ぼく自身は、「21世紀にもなって、何をマヌケなこと言ってるんだか」と思ってますが、頑なに「それが日本の伝統なのだ!」と声高に叫ぶ人なんかもいたりして、問題はまだまだ長引きそうです。

さて、相撲関係者にとって土俵が神聖なように、演劇・演芸関係者には舞台は神聖な場所です。
そこで今回は、古典芸能の舞台にどれくらい女性が進出できているのか、見てみようと思います。

まずは落語界およびその界隈から。
現代でも寄席に行くと、落語家たちはみんな和服で、足袋のまま高座に上がります。雪駄や下駄などは履いていません。
一方で、漫才や奇術など色物の人たちはみんな洋装ですが、必ず靴を脱いで舞台に立ちます。

お暇があれば日曜の夕方に『笑点』(日本テレビ系)を観てください。
漫才師が登場する際は、必ず靴を脱いで舞台に上がってますから

寄席の高座で靴のまま上がってもいいのは、タップダンスの芸人だけ。
タップシューズを履いて出演しています。

とはいえ、舞台の上に板を敷いて、その上で踊るので、土足で高座に上がっているわけではありません。

余談ですが、寅さんで有名な渥美清は浅草の舞台の出身ですが、彼が初めてテレビに出演した際、ステージの上で靴を脱いでしまったとか。

かように、寄席に出ている人々は、舞台に対して並々ならぬ敬意を抱いているんです。

 

⇡舞台から客席を眺めると…(国立劇場小劇場)

 

では落語界における、女性の進出度はどんなもんなんでしょうか。

結論から先に言うと、古典芸能の中では「女性の活躍が最も著しい」といえそうです。
テレビに出てくる噺家がお爺さんばかりなので、古色蒼然、因循姑息な世界を想像する人も少なくないでしょう。
でも、実際に寄席を訪れてみれば、若い世代の女性がめちゃくちゃ多いことに気づくはずです。

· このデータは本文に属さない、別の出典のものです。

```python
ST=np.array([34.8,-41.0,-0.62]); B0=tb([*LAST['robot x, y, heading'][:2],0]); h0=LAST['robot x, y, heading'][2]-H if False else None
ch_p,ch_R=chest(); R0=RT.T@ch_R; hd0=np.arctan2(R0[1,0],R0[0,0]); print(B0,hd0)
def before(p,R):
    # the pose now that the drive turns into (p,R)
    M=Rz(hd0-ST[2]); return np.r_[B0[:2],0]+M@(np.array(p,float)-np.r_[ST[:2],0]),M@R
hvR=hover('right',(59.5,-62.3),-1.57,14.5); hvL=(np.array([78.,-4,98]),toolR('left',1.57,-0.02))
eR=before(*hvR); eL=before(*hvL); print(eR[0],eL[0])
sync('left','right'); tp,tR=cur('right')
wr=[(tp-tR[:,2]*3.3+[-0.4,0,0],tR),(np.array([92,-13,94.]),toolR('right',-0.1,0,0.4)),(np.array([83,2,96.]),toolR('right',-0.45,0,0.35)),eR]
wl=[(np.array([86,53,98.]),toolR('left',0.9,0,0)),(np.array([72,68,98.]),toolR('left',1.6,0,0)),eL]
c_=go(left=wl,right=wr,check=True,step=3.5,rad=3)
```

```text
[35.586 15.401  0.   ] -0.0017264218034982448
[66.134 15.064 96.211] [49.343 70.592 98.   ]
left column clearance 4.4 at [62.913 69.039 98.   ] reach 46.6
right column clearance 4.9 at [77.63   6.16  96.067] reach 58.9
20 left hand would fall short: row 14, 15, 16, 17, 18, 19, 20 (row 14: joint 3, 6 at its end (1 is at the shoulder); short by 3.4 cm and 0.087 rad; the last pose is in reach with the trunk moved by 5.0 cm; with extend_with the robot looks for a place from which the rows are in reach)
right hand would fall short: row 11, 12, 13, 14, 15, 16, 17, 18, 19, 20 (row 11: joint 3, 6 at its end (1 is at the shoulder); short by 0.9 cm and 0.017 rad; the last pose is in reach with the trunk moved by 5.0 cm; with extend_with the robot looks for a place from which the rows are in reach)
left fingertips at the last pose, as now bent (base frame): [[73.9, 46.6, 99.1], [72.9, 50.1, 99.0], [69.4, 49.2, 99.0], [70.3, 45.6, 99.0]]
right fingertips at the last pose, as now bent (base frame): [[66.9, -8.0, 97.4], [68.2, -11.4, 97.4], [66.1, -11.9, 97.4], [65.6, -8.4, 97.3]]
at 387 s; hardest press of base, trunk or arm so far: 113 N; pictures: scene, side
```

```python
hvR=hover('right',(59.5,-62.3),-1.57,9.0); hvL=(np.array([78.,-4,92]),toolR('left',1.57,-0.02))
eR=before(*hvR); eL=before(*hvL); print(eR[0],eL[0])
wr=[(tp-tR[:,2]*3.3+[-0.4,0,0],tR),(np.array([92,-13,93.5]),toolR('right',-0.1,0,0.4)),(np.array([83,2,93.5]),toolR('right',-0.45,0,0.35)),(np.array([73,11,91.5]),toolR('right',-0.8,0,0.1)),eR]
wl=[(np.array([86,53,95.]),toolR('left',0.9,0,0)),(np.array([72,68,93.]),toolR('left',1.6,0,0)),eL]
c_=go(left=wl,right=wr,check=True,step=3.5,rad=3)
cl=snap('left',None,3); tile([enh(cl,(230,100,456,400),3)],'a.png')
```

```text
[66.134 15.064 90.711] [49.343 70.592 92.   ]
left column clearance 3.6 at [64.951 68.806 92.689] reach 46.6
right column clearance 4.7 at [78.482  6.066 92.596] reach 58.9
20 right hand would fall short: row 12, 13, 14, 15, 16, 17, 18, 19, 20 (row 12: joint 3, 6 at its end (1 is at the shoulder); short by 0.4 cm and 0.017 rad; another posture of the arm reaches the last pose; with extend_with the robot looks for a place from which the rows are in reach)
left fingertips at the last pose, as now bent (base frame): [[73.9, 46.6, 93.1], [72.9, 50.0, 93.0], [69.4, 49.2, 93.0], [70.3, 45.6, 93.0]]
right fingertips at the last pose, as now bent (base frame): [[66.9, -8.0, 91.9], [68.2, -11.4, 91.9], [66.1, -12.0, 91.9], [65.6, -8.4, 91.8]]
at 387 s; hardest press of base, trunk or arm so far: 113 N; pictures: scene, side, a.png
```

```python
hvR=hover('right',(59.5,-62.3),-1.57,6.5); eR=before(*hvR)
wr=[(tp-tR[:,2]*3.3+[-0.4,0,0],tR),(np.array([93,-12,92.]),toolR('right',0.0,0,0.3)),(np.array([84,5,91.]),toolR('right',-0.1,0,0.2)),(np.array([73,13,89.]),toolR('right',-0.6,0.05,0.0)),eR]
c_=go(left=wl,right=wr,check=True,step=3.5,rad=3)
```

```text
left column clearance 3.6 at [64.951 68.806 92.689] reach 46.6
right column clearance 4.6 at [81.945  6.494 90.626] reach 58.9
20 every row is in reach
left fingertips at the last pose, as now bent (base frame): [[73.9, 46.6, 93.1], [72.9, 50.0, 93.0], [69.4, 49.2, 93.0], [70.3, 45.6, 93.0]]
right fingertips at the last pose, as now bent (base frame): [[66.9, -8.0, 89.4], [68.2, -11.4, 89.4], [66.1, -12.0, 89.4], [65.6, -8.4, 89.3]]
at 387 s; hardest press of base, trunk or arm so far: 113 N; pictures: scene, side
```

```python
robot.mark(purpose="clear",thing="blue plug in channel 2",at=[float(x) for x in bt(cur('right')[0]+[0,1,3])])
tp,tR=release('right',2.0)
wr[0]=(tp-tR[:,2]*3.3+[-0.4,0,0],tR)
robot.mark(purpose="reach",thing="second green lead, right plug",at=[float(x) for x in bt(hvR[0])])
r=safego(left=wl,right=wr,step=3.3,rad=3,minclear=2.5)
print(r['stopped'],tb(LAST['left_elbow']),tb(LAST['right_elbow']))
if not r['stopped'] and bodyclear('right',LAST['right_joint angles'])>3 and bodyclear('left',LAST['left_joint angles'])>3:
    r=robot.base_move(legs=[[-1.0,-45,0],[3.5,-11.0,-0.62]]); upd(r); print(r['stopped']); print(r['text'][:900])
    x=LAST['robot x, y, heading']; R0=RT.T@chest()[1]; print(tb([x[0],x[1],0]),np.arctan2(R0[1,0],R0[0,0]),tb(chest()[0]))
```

関係者によると、00年代の半ばに起こった落語ブームの影響か、昔に比べてやたら女性の入門者が増え、一時は前座の6割が女性だったとか。

考えてみれば、落語は座って話すのがメインの仕事。
使う道具は扇子や手ぬぐいのみ。
それより重たいものを持たないんですから、男性なみの筋力を求められません。そもそもお爺ちゃんになってもやれるくらいですからね。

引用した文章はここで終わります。